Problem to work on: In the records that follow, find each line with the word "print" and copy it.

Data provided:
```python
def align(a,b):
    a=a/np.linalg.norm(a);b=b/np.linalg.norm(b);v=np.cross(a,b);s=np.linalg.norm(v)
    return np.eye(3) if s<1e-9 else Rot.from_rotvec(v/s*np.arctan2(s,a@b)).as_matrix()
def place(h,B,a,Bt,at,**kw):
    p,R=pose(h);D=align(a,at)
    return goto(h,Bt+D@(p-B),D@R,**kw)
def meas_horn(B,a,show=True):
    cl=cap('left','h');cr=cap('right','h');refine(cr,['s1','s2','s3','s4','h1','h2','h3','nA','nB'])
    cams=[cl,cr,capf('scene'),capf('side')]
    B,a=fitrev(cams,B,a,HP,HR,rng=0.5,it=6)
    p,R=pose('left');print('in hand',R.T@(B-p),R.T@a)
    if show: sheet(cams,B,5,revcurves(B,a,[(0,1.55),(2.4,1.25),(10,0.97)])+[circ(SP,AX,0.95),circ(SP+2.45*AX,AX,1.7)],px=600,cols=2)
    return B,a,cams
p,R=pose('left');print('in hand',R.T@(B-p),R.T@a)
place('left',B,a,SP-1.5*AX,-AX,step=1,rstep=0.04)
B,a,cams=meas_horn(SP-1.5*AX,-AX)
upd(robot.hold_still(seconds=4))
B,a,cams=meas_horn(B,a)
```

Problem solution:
    p,R=pose('left');print('in hand',R.T@(B-p),R.T@a)
p,R=pose('left');print('in hand',R.T@(B-p),R.T@a)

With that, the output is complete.